The Evidence of Colonel Arbuthnot
- Poirot moves on to interview another one of the first class passengers: Colonel Arbuthnot. Arbuthnot is a man of "true British brevity" (2.8.6). That is, he answers with yes's and no's.
- Here's the rundown:
- He is coming home on leave from England on a train, not the usual boat. Why? Reasons of his own, he says.
- He stopped in Baghdad for three days. He claims not to have known Mary Debenham until the train.
- Poirot asks his opinion of Mary Debenham, and says the crime was probably committed by a woman. (Yep, he's trying to push the Colonel's buttons.) Arbuthnot gets a little worked up and says the idea is absurd.

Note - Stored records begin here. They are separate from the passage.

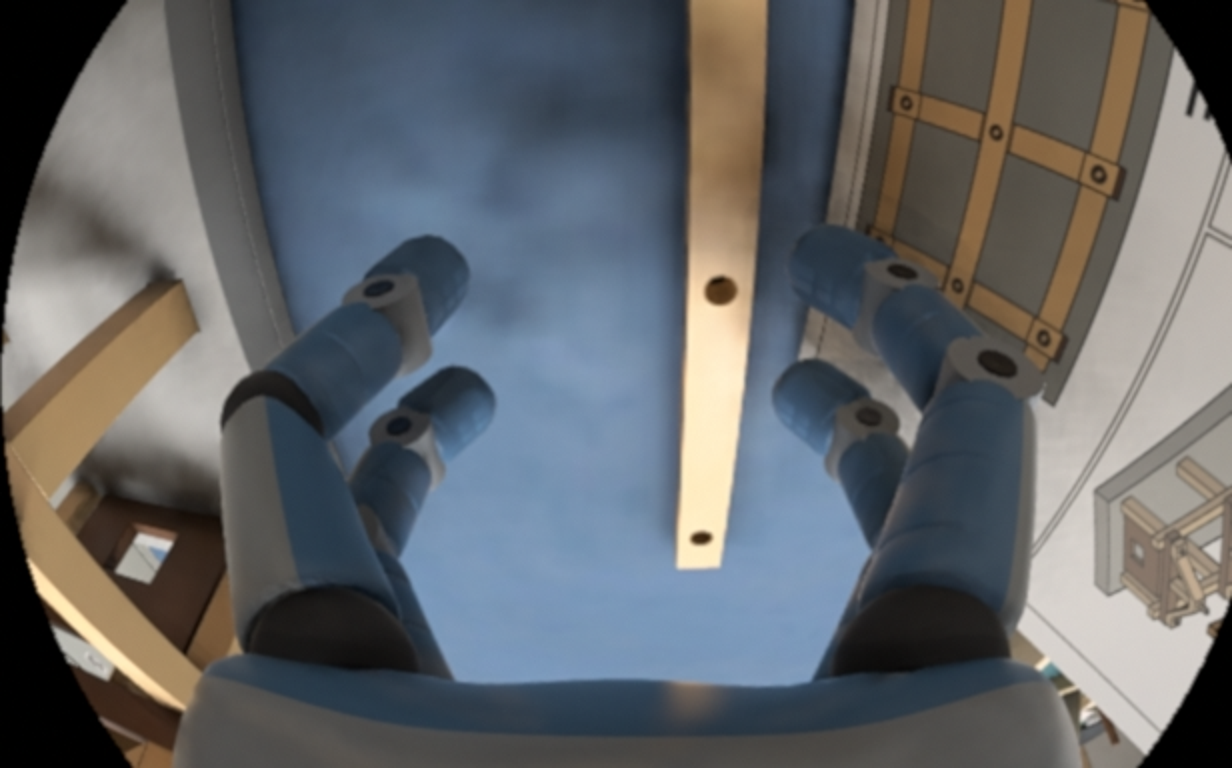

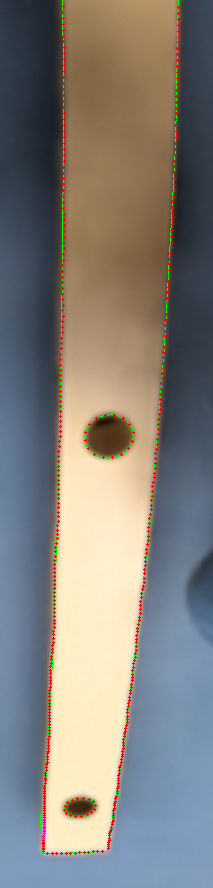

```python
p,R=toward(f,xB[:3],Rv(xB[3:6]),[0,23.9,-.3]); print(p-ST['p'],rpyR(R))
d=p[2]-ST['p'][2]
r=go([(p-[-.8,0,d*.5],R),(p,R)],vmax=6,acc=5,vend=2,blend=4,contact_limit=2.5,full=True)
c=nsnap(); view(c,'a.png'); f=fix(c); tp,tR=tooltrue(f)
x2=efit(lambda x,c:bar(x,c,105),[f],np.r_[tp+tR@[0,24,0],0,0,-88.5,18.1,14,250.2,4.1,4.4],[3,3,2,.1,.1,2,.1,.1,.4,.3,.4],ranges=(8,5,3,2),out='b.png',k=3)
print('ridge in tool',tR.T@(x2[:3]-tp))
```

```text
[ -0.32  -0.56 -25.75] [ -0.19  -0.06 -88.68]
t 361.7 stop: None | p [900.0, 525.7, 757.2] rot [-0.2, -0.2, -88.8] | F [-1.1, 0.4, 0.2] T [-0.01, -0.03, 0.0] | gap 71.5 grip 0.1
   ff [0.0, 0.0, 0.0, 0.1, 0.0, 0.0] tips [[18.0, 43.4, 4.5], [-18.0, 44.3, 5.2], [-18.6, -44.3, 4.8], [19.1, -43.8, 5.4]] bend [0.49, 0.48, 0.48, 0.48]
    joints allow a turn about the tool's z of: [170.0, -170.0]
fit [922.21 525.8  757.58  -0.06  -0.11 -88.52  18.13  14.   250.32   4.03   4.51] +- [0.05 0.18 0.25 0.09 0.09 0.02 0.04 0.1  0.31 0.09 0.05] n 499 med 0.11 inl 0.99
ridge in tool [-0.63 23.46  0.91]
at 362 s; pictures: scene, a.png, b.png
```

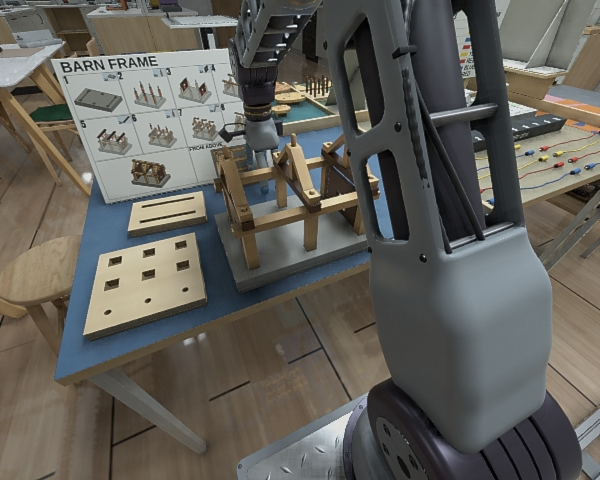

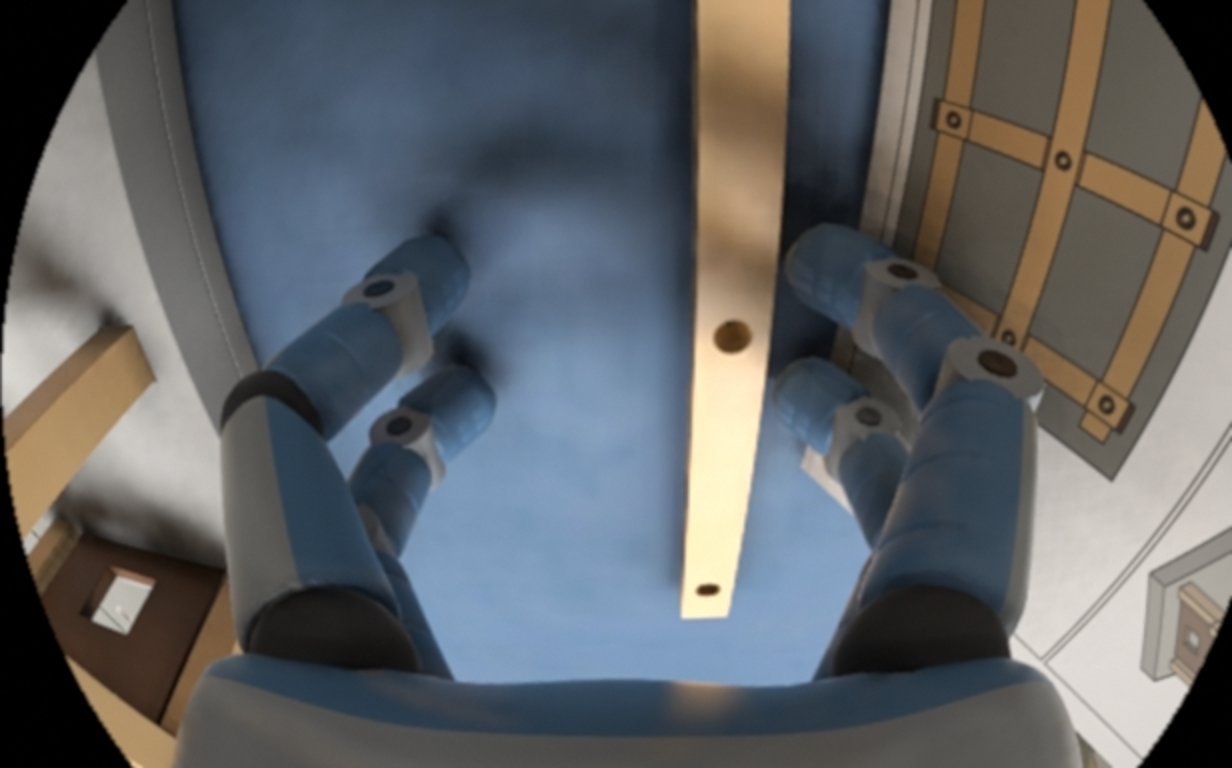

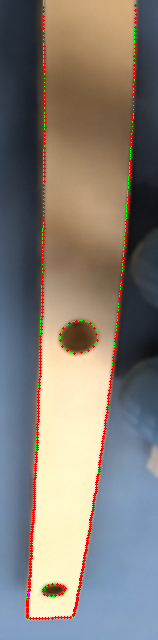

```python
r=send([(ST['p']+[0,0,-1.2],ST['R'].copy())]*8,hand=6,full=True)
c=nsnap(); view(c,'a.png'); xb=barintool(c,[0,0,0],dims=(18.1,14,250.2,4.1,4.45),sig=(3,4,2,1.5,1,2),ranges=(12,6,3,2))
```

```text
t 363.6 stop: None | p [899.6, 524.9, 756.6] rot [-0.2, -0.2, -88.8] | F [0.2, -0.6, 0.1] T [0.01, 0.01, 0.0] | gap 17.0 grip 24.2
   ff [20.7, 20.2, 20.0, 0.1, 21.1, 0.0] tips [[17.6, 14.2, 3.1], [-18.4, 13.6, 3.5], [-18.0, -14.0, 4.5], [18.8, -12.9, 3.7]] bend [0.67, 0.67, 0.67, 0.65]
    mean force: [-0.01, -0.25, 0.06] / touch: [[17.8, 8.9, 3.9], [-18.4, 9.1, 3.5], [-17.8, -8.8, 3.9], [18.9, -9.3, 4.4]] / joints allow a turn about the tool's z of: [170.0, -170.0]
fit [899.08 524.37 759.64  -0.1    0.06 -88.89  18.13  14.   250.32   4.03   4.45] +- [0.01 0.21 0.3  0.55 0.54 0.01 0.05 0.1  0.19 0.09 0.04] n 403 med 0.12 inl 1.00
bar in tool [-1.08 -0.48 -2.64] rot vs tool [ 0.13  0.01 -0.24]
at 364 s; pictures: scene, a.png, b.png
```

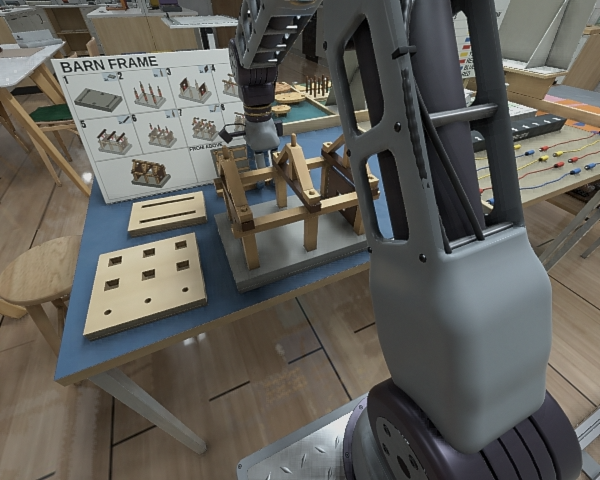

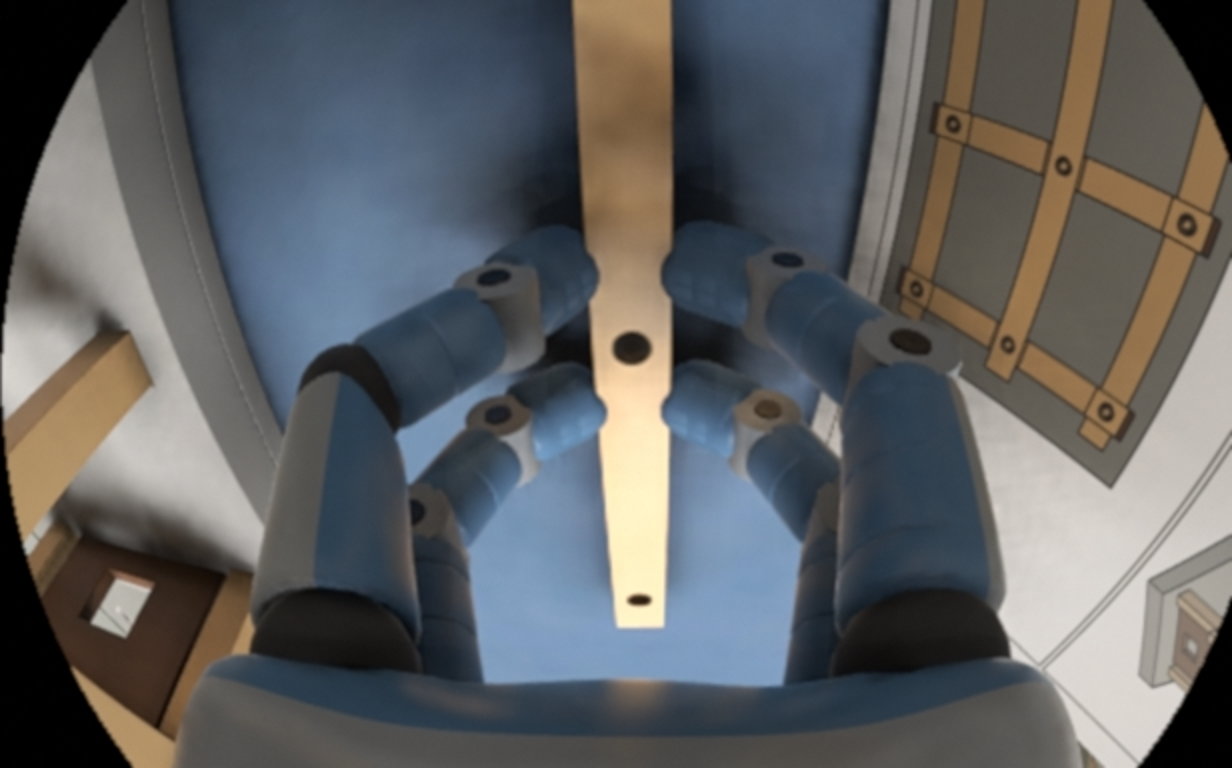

- As for his actions last night, he tells the same story as MacQueen: the two of them were discussing Indian politics. Though the Colonel generally doesn't like Americans, he's made an exception for MacQueen.
- Colonel Arbuthnot went to bed around 2 in the morning. MacQueen called the conductor as Arbuthnot left for his compartment.
- He did get off with MacQueen at the Vincovi stop, but briefly, because of the blizzard.
- Back in the compartment, he did indeed smoke a pipe. A pipe!
- Did he see anyone pass by? No, he did not see anyone. He smelled a woman, though. He knows because it reminded him of the plight of women in Russia.
- Arbuthnot has never been to America, but admits to knowing Colonel Toby Armstrong, Daisy Armstrong's father.
- He says that if Ratchett was Cassetti, then he got what he deserved.
- He also mentions something interesting: "trial by jury is a sound system" (2.8.90).
- Arbuthnot mentions that he noticed that the door beyond his, No. 16, had a man peeping out of it when he got back to his compartment. The man looked suspicious.
- Before he goes, Colonel Arbuthnot also mentions that Miss Debenham is a "pukka sahib." Poirot explains that this means her father and Colonel Arbuthnot's father went to same kind of school. But wait… aren't they not supposed to know each other?
- Poirot and M. Bouc agree that, although they have a clue that points to Colonel Arbuthnot, he doesn't fit the crime. Each crime has a "signature" (2.8.121), Poirot tells us, and this one does not have Arbuthnot's.